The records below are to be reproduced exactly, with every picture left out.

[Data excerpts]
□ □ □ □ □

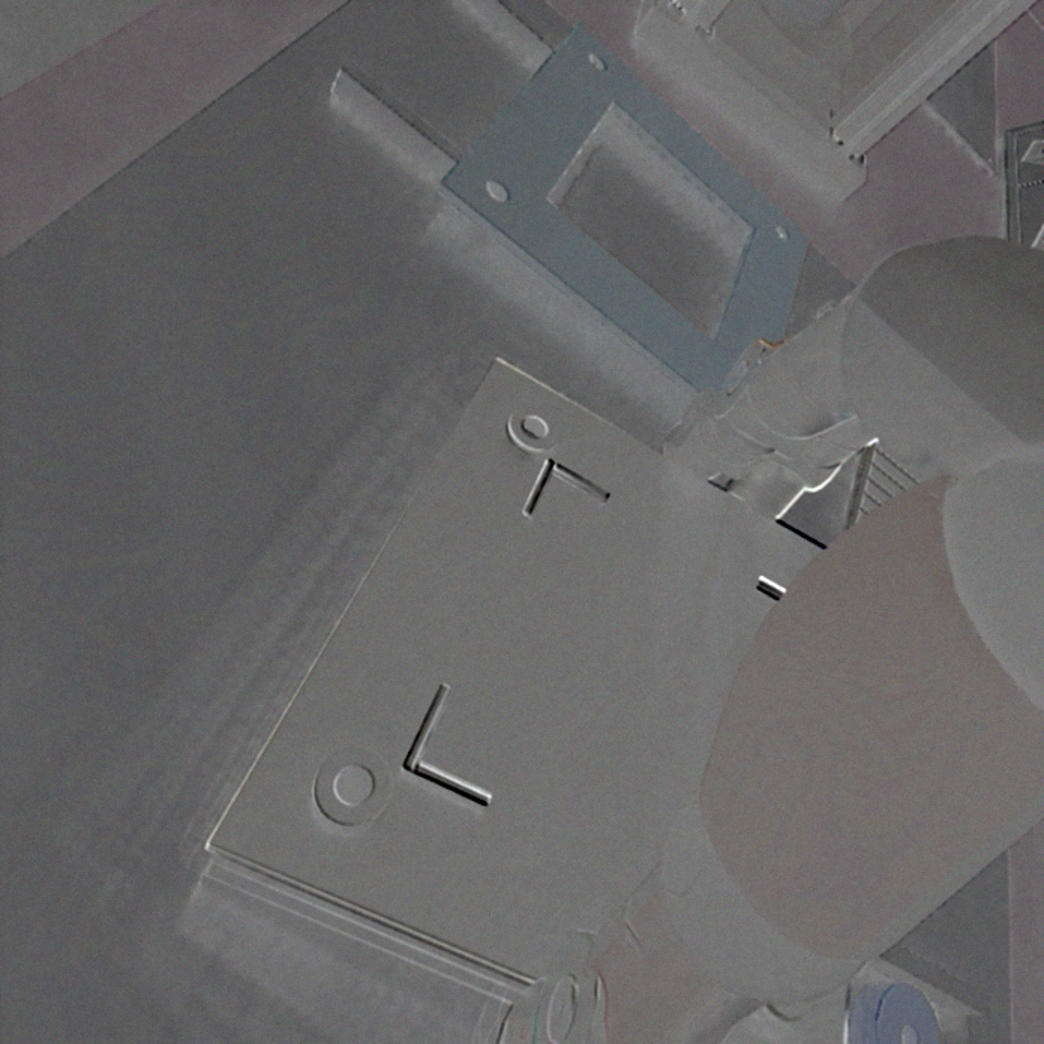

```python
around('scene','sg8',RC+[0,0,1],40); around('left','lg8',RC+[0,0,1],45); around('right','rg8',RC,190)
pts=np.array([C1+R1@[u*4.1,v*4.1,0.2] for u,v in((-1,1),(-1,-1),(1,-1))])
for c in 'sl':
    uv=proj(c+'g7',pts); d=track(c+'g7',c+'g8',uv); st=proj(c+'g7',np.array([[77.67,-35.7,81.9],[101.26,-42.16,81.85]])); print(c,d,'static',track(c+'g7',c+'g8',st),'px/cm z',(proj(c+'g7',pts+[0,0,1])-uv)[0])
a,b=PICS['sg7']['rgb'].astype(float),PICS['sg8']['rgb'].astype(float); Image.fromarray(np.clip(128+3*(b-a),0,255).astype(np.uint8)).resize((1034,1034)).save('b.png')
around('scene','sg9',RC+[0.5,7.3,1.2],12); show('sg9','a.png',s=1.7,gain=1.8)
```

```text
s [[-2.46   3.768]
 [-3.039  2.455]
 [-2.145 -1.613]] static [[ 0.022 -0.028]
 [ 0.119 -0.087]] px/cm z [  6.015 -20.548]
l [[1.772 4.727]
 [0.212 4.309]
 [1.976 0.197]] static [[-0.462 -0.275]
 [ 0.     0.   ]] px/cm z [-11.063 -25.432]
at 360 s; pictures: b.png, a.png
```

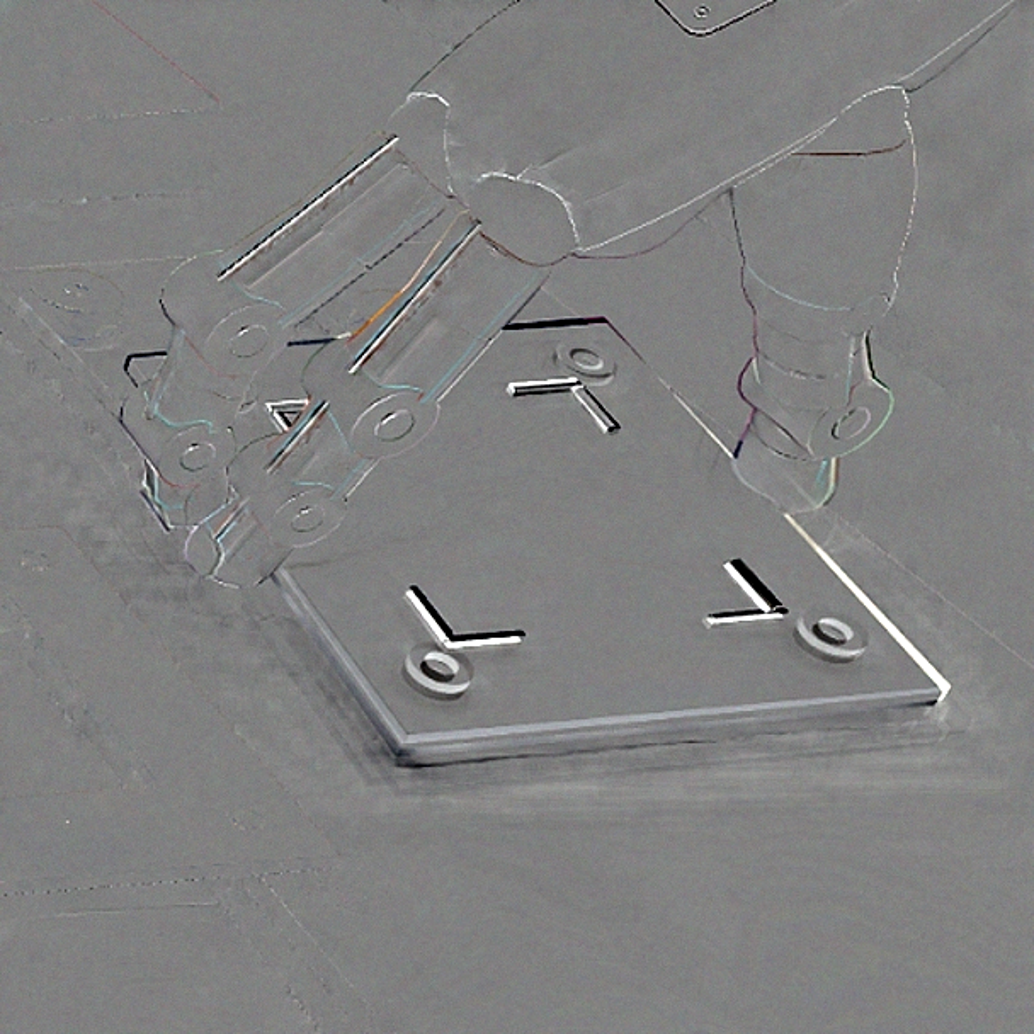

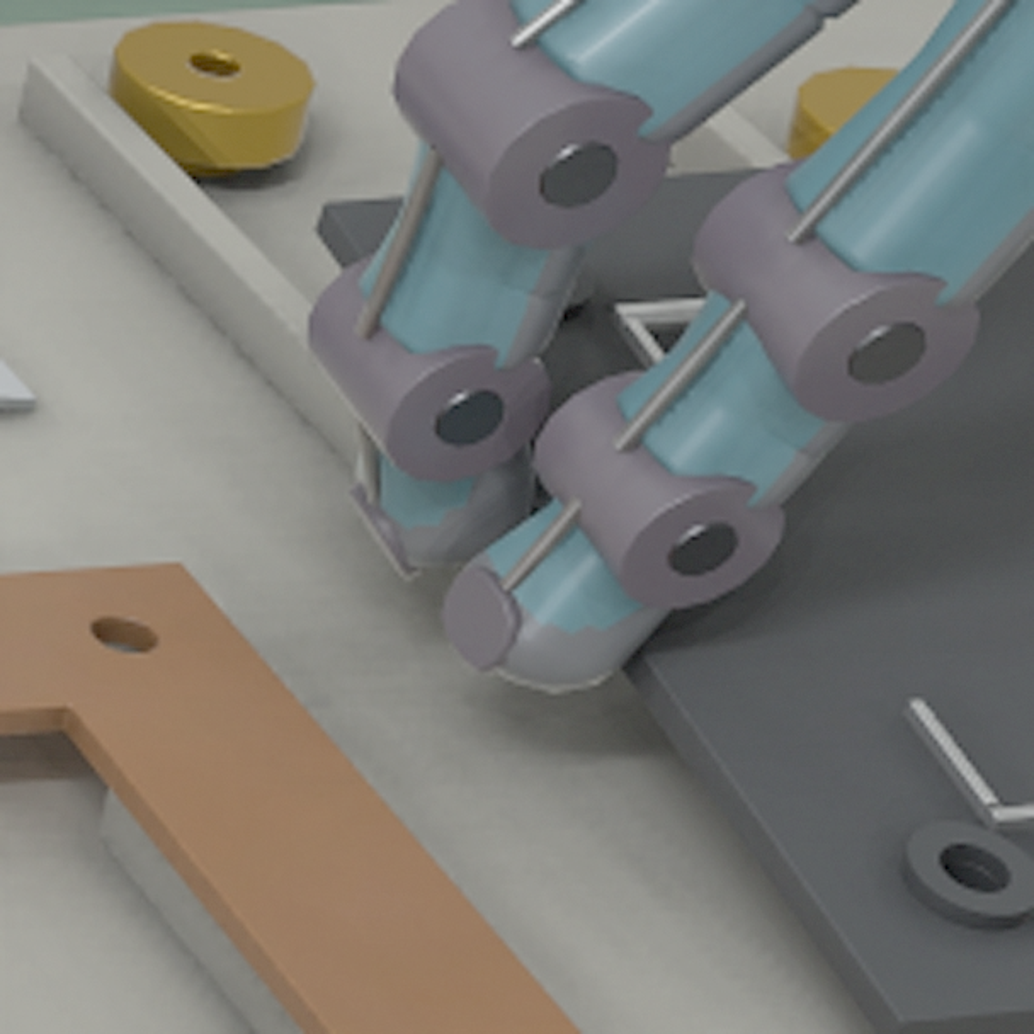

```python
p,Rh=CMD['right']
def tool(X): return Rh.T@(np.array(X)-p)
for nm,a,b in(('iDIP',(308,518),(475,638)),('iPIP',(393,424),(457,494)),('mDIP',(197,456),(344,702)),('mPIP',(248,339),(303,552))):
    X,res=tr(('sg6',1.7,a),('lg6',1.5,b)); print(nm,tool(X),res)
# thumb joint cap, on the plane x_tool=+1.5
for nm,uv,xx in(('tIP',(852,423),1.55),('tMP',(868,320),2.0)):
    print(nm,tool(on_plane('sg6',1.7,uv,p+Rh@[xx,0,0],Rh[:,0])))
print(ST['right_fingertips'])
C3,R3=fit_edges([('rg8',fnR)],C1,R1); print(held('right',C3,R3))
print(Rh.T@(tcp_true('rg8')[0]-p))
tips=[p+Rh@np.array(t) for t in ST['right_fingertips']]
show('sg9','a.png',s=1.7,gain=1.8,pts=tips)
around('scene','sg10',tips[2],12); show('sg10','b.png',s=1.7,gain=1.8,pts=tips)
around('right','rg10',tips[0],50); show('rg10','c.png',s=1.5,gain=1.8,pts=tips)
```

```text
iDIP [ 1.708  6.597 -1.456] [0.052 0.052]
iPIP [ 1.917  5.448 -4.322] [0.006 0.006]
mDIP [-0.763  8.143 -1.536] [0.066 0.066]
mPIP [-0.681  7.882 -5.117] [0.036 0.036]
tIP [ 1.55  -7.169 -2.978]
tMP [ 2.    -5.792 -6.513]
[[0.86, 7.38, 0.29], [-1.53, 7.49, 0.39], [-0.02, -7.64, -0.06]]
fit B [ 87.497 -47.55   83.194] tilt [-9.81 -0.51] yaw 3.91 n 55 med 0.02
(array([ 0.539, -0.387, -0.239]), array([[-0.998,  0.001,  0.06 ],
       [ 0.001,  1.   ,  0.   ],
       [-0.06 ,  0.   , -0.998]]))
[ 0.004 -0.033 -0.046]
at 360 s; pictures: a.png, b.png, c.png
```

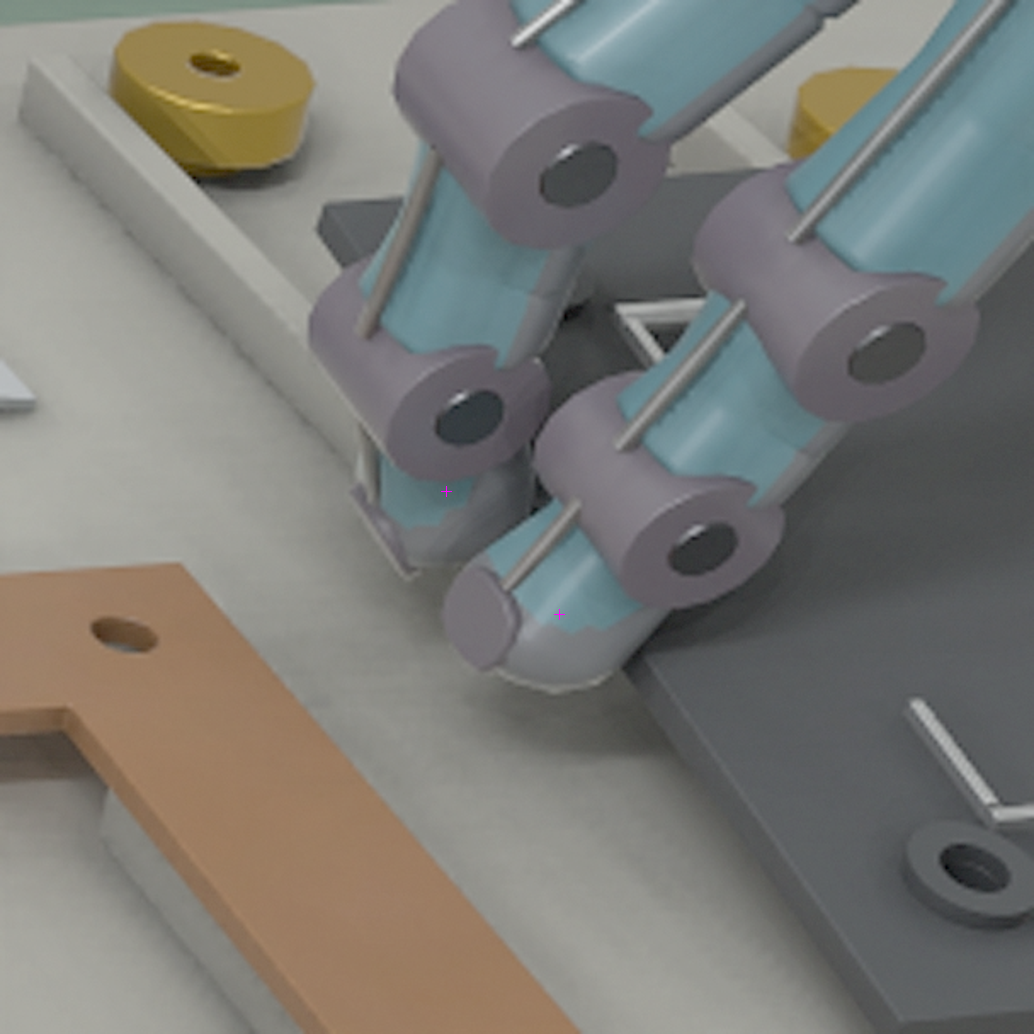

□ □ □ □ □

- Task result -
```python
around('scene','sg8',RC+[0,0,1],40); around('left','lg8',RC+[0,0,1],45); around('right','rg8',RC,190)
pts=np.array([C1+R1@[u*4.1,v*4.1,0.2] for u,v in((-1,1),(-1,-1),(1,-1))])
for c in 'sl':
    uv=proj(c+'g7',pts); d=track(c+'g7',c+'g8',uv); st=proj(c+'g7',np.array([[77.67,-35.7,81.9],[101.26,-42.16,81.85]])); print(c,d,'static',track(c+'g7',c+'g8',st),'px/cm z',(proj(c+'g7',pts+[0,0,1])-uv)[0])
a,b=PICS['sg7']['rgb'].astype(float),PICS['sg8']['rgb'].astype(float); Image.fromarray(np.clip(128+3*(b-a),0,255).astype(np.uint8)).resize((1034,1034)).save('b.png')
around('scene','sg9',RC+[0.5,7.3,1.2],12); show('sg9','a.png',s=1.7,gain=1.8)
```

```text
s [[-2.46   3.768]
 [-3.039  2.455]
 [-2.145 -1.613]] static [[ 0.022 -0.028]
 [ 0.119 -0.087]] px/cm z [  6.015 -20.548]
l [[1.772 4.727]
 [0.212 4.309]
 [1.976 0.197]] static [[-0.462 -0.275]
 [ 0.     0.   ]] px/cm z [-11.063 -25.432]
at 360 s; pictures: b.png, a.png
```



```python
p,Rh=CMD['right']
def tool(X): return Rh.T@(np.array(X)-p)
for nm,a,b in(('iDIP',(308,518),(475,638)),('iPIP',(393,424),(457,494)),('mDIP',(197,456),(344,702)),('mPIP',(248,339),(303,552))):
    X,res=tr(('sg6',1.7,a),('lg6',1.5,b)); print(nm,tool(X),res)
# thumb joint cap, on the plane x_tool=+1.5
for nm,uv,xx in(('tIP',(852,423),1.55),('tMP',(868,320),2.0)):
    print(nm,tool(on_plane('sg6',1.7,uv,p+Rh@[xx,0,0],Rh[:,0])))
print(ST['right_fingertips'])
C3,R3=fit_edges([('rg8',fnR)],C1,R1); print(held('right',C3,R3))
print(Rh.T@(tcp_true('rg8')[0]-p))
tips=[p+Rh@np.array(t) for t in ST['right_fingertips']]
show('sg9','a.png',s=1.7,gain=1.8,pts=tips)
around('scene','sg10',tips[2],12); show('sg10','b.png',s=1.7,gain=1.8,pts=tips)
around('right','rg10',tips[0],50); show('rg10','c.png',s=1.5,gain=1.8,pts=tips)
```

```text
iDIP [ 1.708  6.597 -1.456] [0.052 0.052]
iPIP [ 1.917  5.448 -4.322] [0.006 0.006]
mDIP [-0.763  8.143 -1.536] [0.066 0.066]
mPIP [-0.681  7.882 -5.117] [0.036 0.036]
tIP [ 1.55  -7.169 -2.978]
tMP [ 2.    -5.792 -6.513]
[[0.86, 7.38, 0.29], [-1.53, 7.49, 0.39], [-0.02, -7.64, -0.06]]
fit B [ 87.497 -47.55   83.194] tilt [-9.81 -0.51] yaw 3.91 n 55 med 0.02
(array([ 0.539, -0.387, -0.239]), array([[-0.998,  0.001,  0.06 ],
       [ 0.001,  1.   ,  0.   ],
       [-0.06 ,  0.   , -0.998]]))
[ 0.004 -0.033 -0.046]
at 360 s; pictures: a.png, b.png, c.png
```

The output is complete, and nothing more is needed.